Such a Teaser!

This season, getting your lure to mimic a sand eel on the sandbar was an angler’s best bet for hooking a striped bass in the surf

NOVEMBER 24, 2009

No keeper for me since Saturday. On Sunday, however, I did get 8 short stripers in a split session (630am to 830am; 3pm to 5pm). I even caught a fluke and also a dog fish–aka sand shark–which I got on a double header with a 10-inch striper! Biggest fish I had was 22 inches. The fish were taken at Truck Beach/Napeague State Park—the scene of Saturday’s “keeper” crime, if you will—and west of White Sands. Virtually all, except the micro-bass, hit the red tube teaser. At daybreak, small fish were porpoising right out of the water and there were swirls in the wash. A few birds worked over the gentle surf. It didn’t last long.

This red tube teaser did most of the damage on stripers caught on the ocean beach in Napeague and Amagansett

This red tube teaser did most of the damage on stripers caught on the ocean beach in Napeague and Amagansett

Some quality fish came up both in the morning and in the afternoon on Truck Beach and near Napeague Lane. But Sam Doughty, who had 20 bass for the day, said not one of his was a keeper. Overall, however, the fishing was stupid good the entire weekend from Georgica Beach to Hither Hills with the epicenter being Amagansett. No showly blitzes. Sometimes a few birds working in the early hours. Mostly, however, sharpshooting wherever a patch of water looked fishy or the structure showed a cut in the bar. Bucktailers will be bucktailers and fish were caught on white and chartreuse. But the deadliest lure was the  A27 diamond jig with a green tube–esssentially serving as a TDD (teaser delivery device). Teaser tubes, I learned, made all the difference.

The fish were sometimes right in the wash and mostly just in back of the breakers in the trough beyond the sandbar.  S-l-o-o-w retrieves worked best with an occasional jerk of the lure off the bottom. The sand eels invasion continued unabated. Sunday morning the beach at Napeague was littered with them and it was very common to snag one or two on a retrieve along the bottom.

Sand eels like this one have inundated the sandbars of East Hampton and Montauk and served as the primary bait for stripers and bluefish this fall surfcasting season

Sand eels like this one have inundated the sandbars of East Hampton and Montauk and served as the primary bait for stripers and bluefish this fall surfcasting season

Monday morning the weather turned. Overcast skies, a forecast of showers and winds out of the northeast. At first light, I made a last pre-Thanksgiving run on the beach. Gannets dove big time near White Sands. They moved in fairly  close—to the outer bar—but not close enough. I picked up one 12-inch striper at Napeague before quitting at 9am. Then it was up-island to reality, a birthday dinner with Tono and Le Nozzi di Figaro at the Met. Worse days, I have had.

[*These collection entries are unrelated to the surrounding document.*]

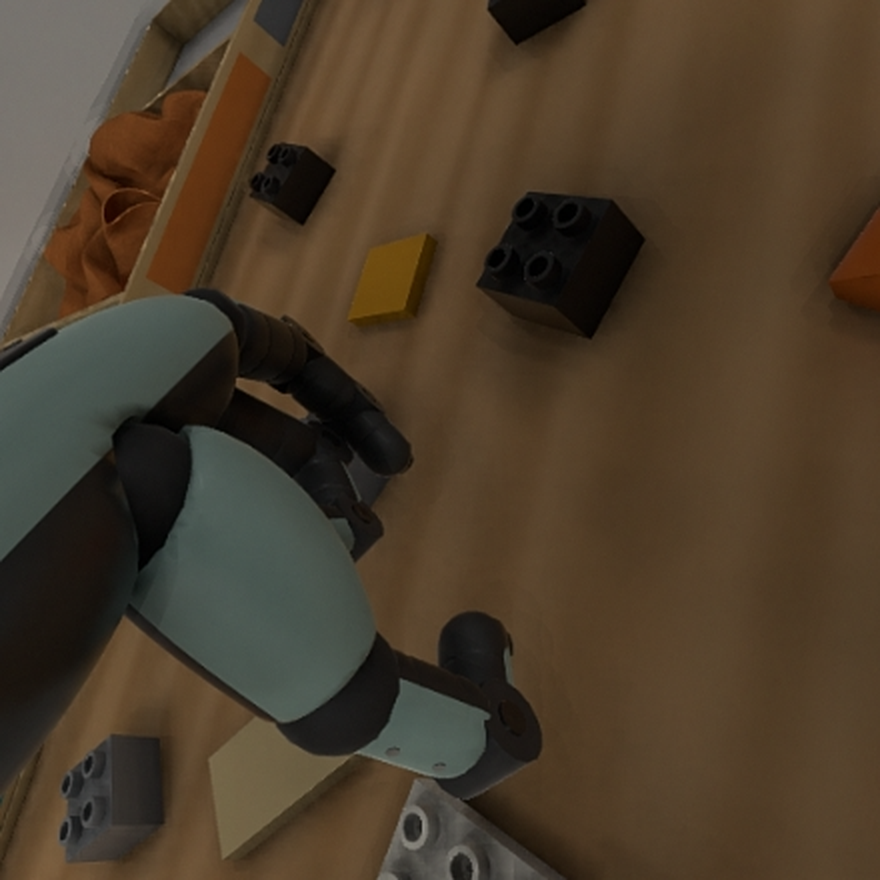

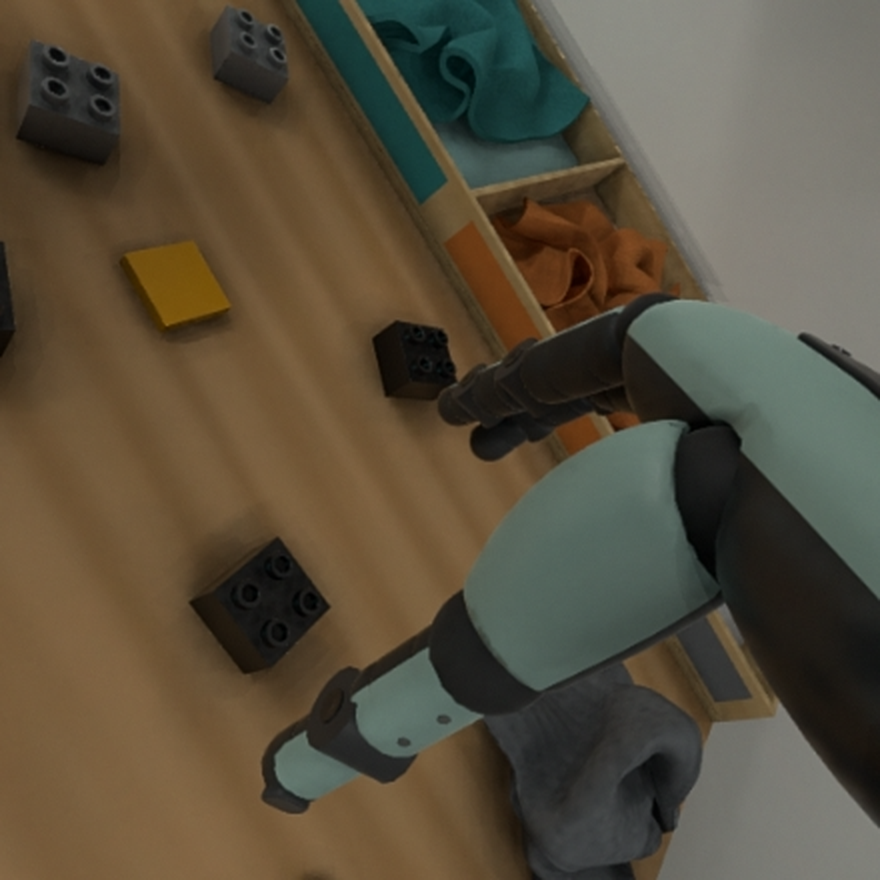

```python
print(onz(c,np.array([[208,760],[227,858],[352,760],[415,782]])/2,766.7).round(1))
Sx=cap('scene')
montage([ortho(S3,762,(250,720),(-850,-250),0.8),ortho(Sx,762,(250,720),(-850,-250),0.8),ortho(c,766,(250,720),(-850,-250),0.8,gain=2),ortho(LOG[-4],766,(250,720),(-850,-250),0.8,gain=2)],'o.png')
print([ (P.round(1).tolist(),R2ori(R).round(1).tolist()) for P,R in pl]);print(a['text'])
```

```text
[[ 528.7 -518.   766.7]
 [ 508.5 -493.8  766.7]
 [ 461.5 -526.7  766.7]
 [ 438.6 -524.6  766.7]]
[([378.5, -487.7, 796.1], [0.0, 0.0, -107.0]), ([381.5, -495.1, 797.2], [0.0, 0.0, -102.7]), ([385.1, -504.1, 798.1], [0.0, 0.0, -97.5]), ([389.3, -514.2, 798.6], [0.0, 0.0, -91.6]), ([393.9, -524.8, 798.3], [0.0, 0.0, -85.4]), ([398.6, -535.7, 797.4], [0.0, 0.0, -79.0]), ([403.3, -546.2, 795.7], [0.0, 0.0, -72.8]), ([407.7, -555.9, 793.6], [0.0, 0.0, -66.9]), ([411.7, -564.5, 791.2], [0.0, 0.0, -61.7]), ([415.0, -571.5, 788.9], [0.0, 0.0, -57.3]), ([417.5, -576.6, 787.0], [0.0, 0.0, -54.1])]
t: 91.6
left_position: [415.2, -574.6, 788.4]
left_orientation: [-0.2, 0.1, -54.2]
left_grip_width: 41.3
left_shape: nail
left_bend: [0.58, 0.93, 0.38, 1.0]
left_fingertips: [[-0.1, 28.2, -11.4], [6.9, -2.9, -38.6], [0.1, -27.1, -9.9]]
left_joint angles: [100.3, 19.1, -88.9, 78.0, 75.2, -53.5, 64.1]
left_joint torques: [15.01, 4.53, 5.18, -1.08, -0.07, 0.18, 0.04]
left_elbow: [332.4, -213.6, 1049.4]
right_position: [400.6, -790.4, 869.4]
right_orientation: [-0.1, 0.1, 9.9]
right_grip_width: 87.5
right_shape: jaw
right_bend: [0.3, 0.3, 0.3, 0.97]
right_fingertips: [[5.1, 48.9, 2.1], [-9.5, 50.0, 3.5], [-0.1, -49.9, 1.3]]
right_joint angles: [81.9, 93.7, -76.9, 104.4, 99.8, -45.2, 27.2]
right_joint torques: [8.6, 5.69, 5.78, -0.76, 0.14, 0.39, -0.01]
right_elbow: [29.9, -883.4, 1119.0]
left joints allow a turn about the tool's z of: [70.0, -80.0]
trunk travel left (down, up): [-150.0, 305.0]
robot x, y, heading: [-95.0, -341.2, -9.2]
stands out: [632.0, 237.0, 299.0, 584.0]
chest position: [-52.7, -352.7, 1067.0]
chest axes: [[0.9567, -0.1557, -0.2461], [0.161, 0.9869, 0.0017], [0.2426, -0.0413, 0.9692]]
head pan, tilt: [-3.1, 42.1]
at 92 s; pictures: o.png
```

Monday’s lightening round might have been my season ender (Tick tock!).  Future fish calls and the weather will determine that. In any case, I didn’t plan to return until after the holiday. So the question was, would the Fat Lady sing while I wolfed down Turkey and cranberry sauce?

Gobble Gobble.

2 Responses to “Such a Teaser!”

  1. chaweenee says:

    Save those eels for Christmas Eve

  2. Fred Abatemarco says:

    Delicious point. Sand eels are pure protein. Healthy because they are low on the food chain. Unlike “capitone”, the Neopolitan eels typically roasted or fried for the holidays, these little guys are best eaten like alici: marinated in some silky olive oil perfumed with garlic and limone!